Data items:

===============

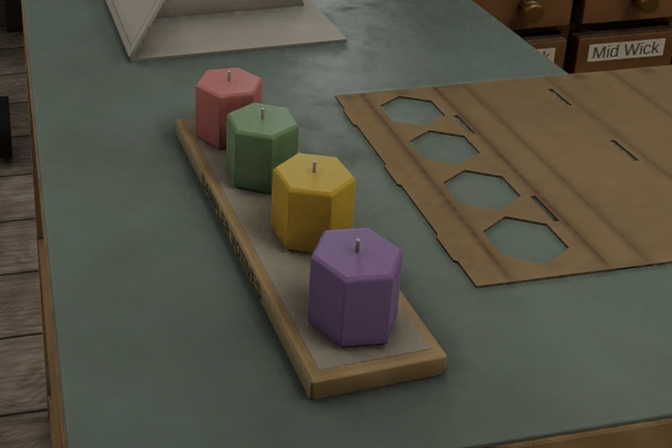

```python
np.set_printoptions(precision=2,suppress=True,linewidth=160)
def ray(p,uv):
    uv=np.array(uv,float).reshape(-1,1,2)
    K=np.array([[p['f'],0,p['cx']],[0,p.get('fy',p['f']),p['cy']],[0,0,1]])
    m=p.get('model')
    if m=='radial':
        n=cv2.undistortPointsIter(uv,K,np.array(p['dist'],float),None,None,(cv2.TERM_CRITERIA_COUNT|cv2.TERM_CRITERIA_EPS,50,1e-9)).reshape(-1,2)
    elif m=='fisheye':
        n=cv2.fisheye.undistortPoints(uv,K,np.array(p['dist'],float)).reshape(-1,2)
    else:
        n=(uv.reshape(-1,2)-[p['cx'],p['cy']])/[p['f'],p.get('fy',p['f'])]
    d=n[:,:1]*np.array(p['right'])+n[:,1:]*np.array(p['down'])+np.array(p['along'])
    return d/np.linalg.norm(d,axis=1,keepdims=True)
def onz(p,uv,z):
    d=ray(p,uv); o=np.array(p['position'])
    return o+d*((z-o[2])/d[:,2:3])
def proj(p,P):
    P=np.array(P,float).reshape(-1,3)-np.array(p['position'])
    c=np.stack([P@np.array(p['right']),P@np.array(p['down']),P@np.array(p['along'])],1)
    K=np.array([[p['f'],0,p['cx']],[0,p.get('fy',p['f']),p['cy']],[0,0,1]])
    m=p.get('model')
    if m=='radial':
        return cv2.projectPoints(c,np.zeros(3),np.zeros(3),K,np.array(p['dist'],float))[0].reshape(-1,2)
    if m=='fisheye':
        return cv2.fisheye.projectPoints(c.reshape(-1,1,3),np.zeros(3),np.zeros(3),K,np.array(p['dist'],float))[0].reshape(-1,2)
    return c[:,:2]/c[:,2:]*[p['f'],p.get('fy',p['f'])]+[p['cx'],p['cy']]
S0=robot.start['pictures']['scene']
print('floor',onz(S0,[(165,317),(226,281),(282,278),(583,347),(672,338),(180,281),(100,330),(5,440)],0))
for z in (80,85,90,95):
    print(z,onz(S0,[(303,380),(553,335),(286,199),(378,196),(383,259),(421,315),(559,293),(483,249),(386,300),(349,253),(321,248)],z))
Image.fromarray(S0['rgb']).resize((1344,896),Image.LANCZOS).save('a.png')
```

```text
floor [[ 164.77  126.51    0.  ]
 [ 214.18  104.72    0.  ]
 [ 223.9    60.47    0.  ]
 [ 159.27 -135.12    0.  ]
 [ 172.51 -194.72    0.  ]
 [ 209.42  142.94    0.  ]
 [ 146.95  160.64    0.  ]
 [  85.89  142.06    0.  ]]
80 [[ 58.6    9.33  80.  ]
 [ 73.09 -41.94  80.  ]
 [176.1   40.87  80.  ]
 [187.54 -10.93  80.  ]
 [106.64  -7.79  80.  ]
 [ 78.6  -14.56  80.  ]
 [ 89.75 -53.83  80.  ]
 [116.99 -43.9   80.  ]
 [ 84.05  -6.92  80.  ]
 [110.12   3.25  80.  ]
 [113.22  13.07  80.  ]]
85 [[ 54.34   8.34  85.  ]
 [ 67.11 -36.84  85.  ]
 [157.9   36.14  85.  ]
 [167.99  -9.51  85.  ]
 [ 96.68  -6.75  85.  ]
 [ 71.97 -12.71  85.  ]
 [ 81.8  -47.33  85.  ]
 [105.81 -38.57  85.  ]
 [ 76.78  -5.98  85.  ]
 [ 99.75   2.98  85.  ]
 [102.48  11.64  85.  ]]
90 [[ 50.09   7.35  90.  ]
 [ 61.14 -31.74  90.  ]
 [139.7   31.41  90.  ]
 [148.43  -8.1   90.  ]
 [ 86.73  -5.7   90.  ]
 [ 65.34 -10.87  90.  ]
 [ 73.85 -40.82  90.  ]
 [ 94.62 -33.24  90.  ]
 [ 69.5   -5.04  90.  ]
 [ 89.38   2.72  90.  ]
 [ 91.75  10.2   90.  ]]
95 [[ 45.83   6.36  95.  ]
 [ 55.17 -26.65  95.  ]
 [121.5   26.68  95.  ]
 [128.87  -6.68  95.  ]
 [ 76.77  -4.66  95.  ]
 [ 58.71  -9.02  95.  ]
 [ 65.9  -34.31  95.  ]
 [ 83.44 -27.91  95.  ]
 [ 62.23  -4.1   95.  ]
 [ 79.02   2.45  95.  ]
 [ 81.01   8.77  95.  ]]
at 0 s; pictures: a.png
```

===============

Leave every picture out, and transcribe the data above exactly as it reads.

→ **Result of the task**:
```python
np.set_printoptions(precision=2,suppress=True,linewidth=160)
def ray(p,uv):
    uv=np.array(uv,float).reshape(-1,1,2)
    K=np.array([[p['f'],0,p['cx']],[0,p.get('fy',p['f']),p['cy']],[0,0,1]])
    m=p.get('model')
    if m=='radial':
        n=cv2.undistortPointsIter(uv,K,np.array(p['dist'],float),None,None,(cv2.TERM_CRITERIA_COUNT|cv2.TERM_CRITERIA_EPS,50,1e-9)).reshape(-1,2)
    elif m=='fisheye':
        n=cv2.fisheye.undistortPoints(uv,K,np.array(p['dist'],float)).reshape(-1,2)
    else:
        n=(uv.reshape(-1,2)-[p['cx'],p['cy']])/[p['f'],p.get('fy',p['f'])]
    d=n[:,:1]*np.array(p['right'])+n[:,1:]*np.array(p['down'])+np.array(p['along'])
    return d/np.linalg.norm(d,axis=1,keepdims=True)
def onz(p,uv,z):
    d=ray(p,uv); o=np.array(p['position'])
    return o+d*((z-o[2])/d[:,2:3])
def proj(p,P):
    P=np.array(P,float).reshape(-1,3)-np.array(p['position'])
    c=np.stack([P@np.array(p['right']),P@np.array(p['down']),P@np.array(p['along'])],1)
    K=np.array([[p['f'],0,p['cx']],[0,p.get('fy',p['f']),p['cy']],[0,0,1]])
    m=p.get('model')
    if m=='radial':
        return cv2.projectPoints(c,np.zeros(3),np.zeros(3),K,np.array(p['dist'],float))[0].reshape(-1,2)
    if m=='fisheye':
        return cv2.fisheye.projectPoints(c.reshape(-1,1,3),np.zeros(3),np.zeros(3),K,np.array(p['dist'],float))[0].reshape(-1,2)
    return c[:,:2]/c[:,2:]*[p['f'],p.get('fy',p['f'])]+[p['cx'],p['cy']]
S0=robot.start['pictures']['scene']
print('floor',onz(S0,[(165,317),(226,281),(282,278),(583,347),(672,338),(180,281),(100,330),(5,440)],0))
for z in (80,85,90,95):
    print(z,onz(S0,[(303,380),(553,335),(286,199),(378,196),(383,259),(421,315),(559,293),(483,249),(386,300),(349,253),(321,248)],z))
Image.fromarray(S0['rgb']).resize((1344,896),Image.LANCZOS).save('a.png')
```

```text
floor [[ 164.77  126.51    0.  ]
 [ 214.18  104.72    0.  ]
 [ 223.9    60.47    0.  ]
 [ 159.27 -135.12    0.  ]
 [ 172.51 -194.72    0.  ]
 [ 209.42  142.94    0.  ]
 [ 146.95  160.64    0.  ]
 [  85.89  142.06    0.  ]]
80 [[ 58.6    9.33  80.  ]
 [ 73.09 -41.94  80.  ]
 [176.1   40.87  80.  ]
 [187.54 -10.93  80.  ]
 [106.64  -7.79  80.  ]
 [ 78.6  -14.56  80.  ]
 [ 89.75 -53.83  80.  ]
 [116.99 -43.9   80.  ]
 [ 84.05  -6.92  80.  ]
 [110.12   3.25  80.  ]
 [113.22  13.07  80.  ]]
85 [[ 54.34   8.34  85.  ]
 [ 67.11 -36.84  85.  ]
 [157.9   36.14  85.  ]
 [167.99  -9.51  85.  ]
 [ 96.68  -6.75  85.  ]
 [ 71.97 -12.71  85.  ]
 [ 81.8  -47.33  85.  ]
 [105.81 -38.57  85.  ]
 [ 76.78  -5.98  85.  ]
 [ 99.75   2.98  85.  ]
 [102.48  11.64  85.  ]]
90 [[ 50.09   7.35  90.  ]
 [ 61.14 -31.74  90.  ]
 [139.7   31.41  90.  ]
 [148.43  -8.1   90.  ]
 [ 86.73  -5.7   90.  ]
 [ 65.34 -10.87  90.  ]
 [ 73.85 -40.82  90.  ]
 [ 94.62 -33.24  90.  ]
 [ 69.5   -5.04  90.  ]
 [ 89.38   2.72  90.  ]
 [ 91.75  10.2   90.  ]]
95 [[ 45.83   6.36  95.  ]
 [ 55.17 -26.65  95.  ]
 [121.5   26.68  95.  ]
 [128.87  -6.68  95.  ]
 [ 76.77  -4.66  95.  ]
 [ 58.71  -9.02  95.  ]
 [ 65.9  -34.31  95.  ]
 [ 83.44 -27.91  95.  ]
 [ 62.23  -4.1   95.  ]
 [ 79.02   2.45  95.  ]
 [ 81.01   8.77  95.  ]]
at 0 s; pictures: a.png
```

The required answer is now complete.